IV.

IV.

«Какие мальчики нравятся тебе?» - «Джентльмены», - говорит. И уточняет: «Не пьющие, не курящие…».

Максим Тансин, единокровный брат Апполинарии, не какая-нибудь холодная сволочь, а тоже, наверное, джентльмен. Ему, по всей видимости, неловко, хотя, по словам Полины, он просто выполняет волю покойной матери, она начала это дело - а он посчитал своим долгом завершить. Они с Полиной никогда не виделись, но иногда он звонит, а недавно вот прислал триста долларов на куртку. Братские чувства не помешали ему заочно, через поручителей, продать квартиру и поставить умирающую мачеху и ее дочь перед фактом их бездомности, - однако же сейчас Максим по телефону обсуждает с Полиной ее будущее. Он христианин все-таки («иеговист, - уточняет Полина, - писал нам письма такие, с цитатами из Писания, с буквами и циферками») и не лишен известной совестливости, поэтому предлагает Полине - в перспективе - то съемную комнату (можно было бы снимать ей и квартиру, говорит он, но это как минимум 12 тысяч в месяц), то покупку временной прописки. Он даже, может быть, забрал бы ее в Германию, но говорит, что это чертовски сложно, потому что они не совсем родные брат и сестра, - родные, но недостаточно. Полина ему не очень верит - все это похоже на желание поскорее освободить от нее квартиру. «Он говорит, что получил совсем мало денег, только третью часть, а еще две трети ему выплатят в течение ближайших четырех лет», - то есть как раз к Полининому совершеннолетию. Если это так, то трудно не понять, что скорость погашения «кредита» находится в прямой зависимости от скорости выселения Полины. Покупатели квартиры с «обременением» подстраховались.
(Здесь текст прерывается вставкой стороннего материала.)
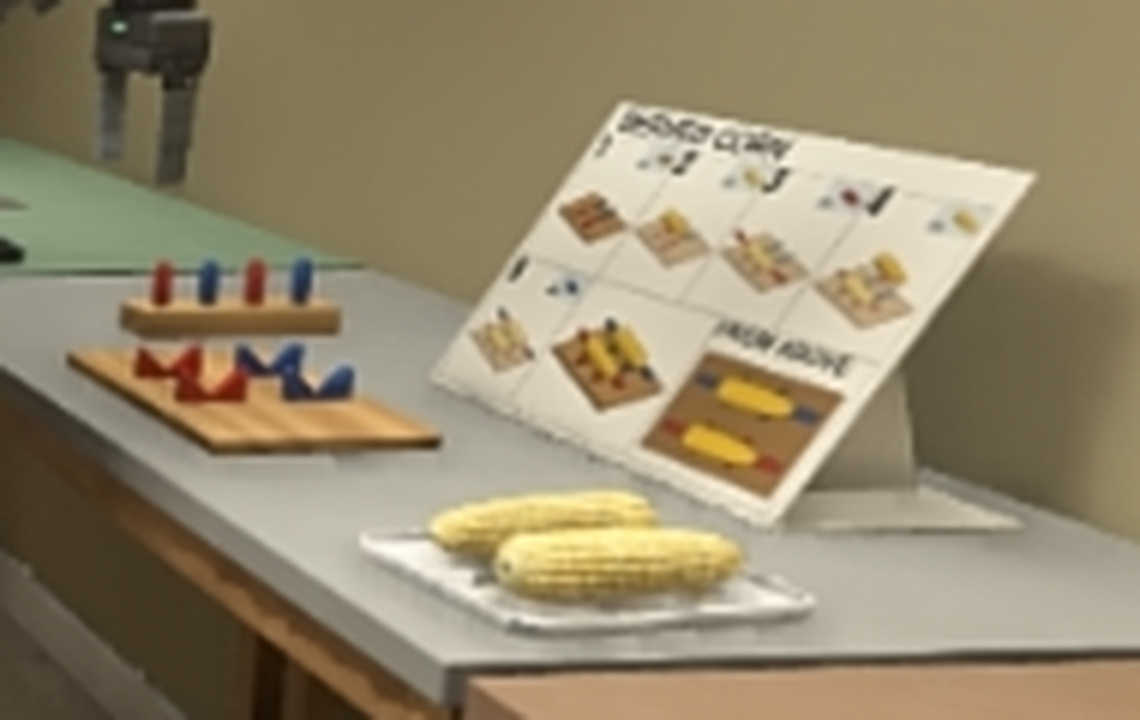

31- я статья Жилищного кодекса 2005 года подняла эту волну новых бездомных. Первая случилась во время приватизационного бума начала девяностых, когда вокзалы и подвалы заполнились беспризорниками, когда квартиры, едва став товаром, уходили за бесценок, а инфантильные доверчивые советские граждане становились жертвами риэлторского молоха. Запоздало, но спохватились, -к середине девяностых ни одна сделка с квартирами, где прописаны несовершеннолетние, не могла быть утверждена без письменного разрешения совета по опеке и попечительству, советы эти усердствовали, проявляли специфический административный восторг и доставляли даже добропорядочным гражданам массу головной боли (поди попробуй поменять большую квартиру на меньшую - вставали грудью: «ухудшение жилищных прав несовершеннолетнего!»), но права детей действительно, так или иначе, защищали. С 2005 года началась другая юридическая эпоха: право собственности на жилплощадь побило право пользования жилплощадью, свидетельство о собственности выдавило рудиментарную прописку. 31-я статья нового ЖК словно открыла шлюзы семейных драм, родственных неприязней, ранее бессильной ненависти - и в хрущевках и блочных домах началась шипящая гражданская война: брат пошел на брата, теща на зятя, дед на внука, отчим на пасынка. Статус несовершеннолетнего перестал означать какой бы то ни было иммунитет.

Дурной закон или дурные люди? Скорее, 31-я статья ЖК стала катализатором и без того неизбежного - особенно в условиях небывалого роста цен. Новый проклятый вопрос: приют для не такой уж и близкой родни или сотни тысяч долларов? Собственника мутит от сознания упускаемой выгоды, он чувствует себя вынужденным благотворителем, а прописанную родню - иждивенцами и подлыми захребетниками, и затевает процесс, который раньше, может быть, и не понадобился бы ему. Тем более что сейчас это делается просто, легко, элегантно и быстро.

Но дело Апполинарии Тансиной - по-своему знаковое дело. Оно означает, что Жилищный кодекс дое… ся, хорошо, употребим легитимный глагол: добрался до круглых сирот, к тому же - до круглых сирот из социально уязвимого слоя. Отделы опеки просто выключены из процесса, и если дети, по дефолту требующие особенного государственного внимания и трепета, так легко оказываются на улице, что же говорить про всех остальных? Преодолевается какой-то очень важный моральный предел, за которым - стихия новой, юридически безупречной бездомности, новая беззащитность, новая социальная тьма.